Ян был взбешен, расстроен, прямо не знал, что делать. Я все думала, все обращалась то к тому, то к другому, и получала в ответ «keine Zeit», довольно грубым тоном.

Вдруг мы увидели сестру милосердия, в кожаной куртке и пенснэ. Когда она узнала, в чем дело, она выразила готовность помочь, сказав: «Да кто же вас не знает, Ив. Ал.». Она сказала немцам, кто Ян, и те согласились дать нам пропуск. […] в конце концов мы получили пропуск и, поблагодарив сестру, отправились на вокзал. […]

Затем мы сели обедать, и вдруг Ян говорит: «Да это Вера Инбер4 идет». Мы раскланялись, они подошли к нам. Оказывается, она проехала с датским посольством. В Орше ее чуть было не вернули обратно в Москву. Она едет в Одессу.[…]

Билеты нам продали в III-ий класс. […] Ян был мокр, ветер гулял по вагону. Когда пошел контроль, я попросила их, нельзя ли за хорошую мзду перевести нас во второй класс, и он быстро согласился. Они перенесли наши вещи и посадили нас в просторное купе, где уже сидело 2 польских офицера, инженер-поляк и какой-то усач. […]

[Без даты:]

Сидим на палубе5. Как хорошо. Легкий ветерок, солнце. […] Мне только жаль оставшихся в Московии. Но Ян долго не позволяет быть на воздухе и сейчас мы пьем пиво и едим удивительно хорошее сало. Он повеселел. Много говорит. […]

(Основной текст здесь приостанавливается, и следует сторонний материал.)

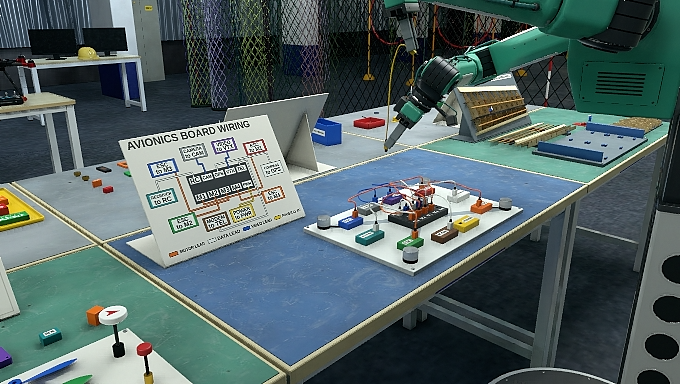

Седьмой час, мы где-то стоим. После грозы в воздухе разлилась приятная прохлада. Чувствуем сильную усталость и очень рады, что плывем на пароходе. В вагоне могла быть такая же теснота, какая была и вчера, когда в наше купэ ввалилось человек 8 офицеров польского легиона со своими пожитками, занявшими все пространство на полу и целую верхнюю лавочку. […]

[Заметки В. Н. обрываются. Возвращаюсь к записям Ивана Алексеевича:]

Лето, восемнадцатый год, Киев.

Жаркий летний день на Днепре. На песчаных полях против Подола черно от купающихся. Их всё перевозят туда бойкие катерки. Крупные белые облака, блеск воды, немолчный визг, смех, крик женщин — бросаются в воду, бьют ногами, заголяясь в разноцветных рубашках, намокших и вздувающихся пузырями. Искупавшиеся жгут на песке у воды костры, едят привезенную с собой в сальной бумаге колбасу, ветчину. А дальше, у одной из этих мелей, тихо покачивается в воде, среди гнилой травы, раздувшийся труп в черном костюме. Туловище полулежит навзничь на бережку, нижняя часть тела, уходящая в воду, все качается — и все шевелится равномерно выплывающий и спадающий вялый белый бурак в растегнутых штанах. И закусывающие женщины резко, с хохотом вскрикивают, глядя на него.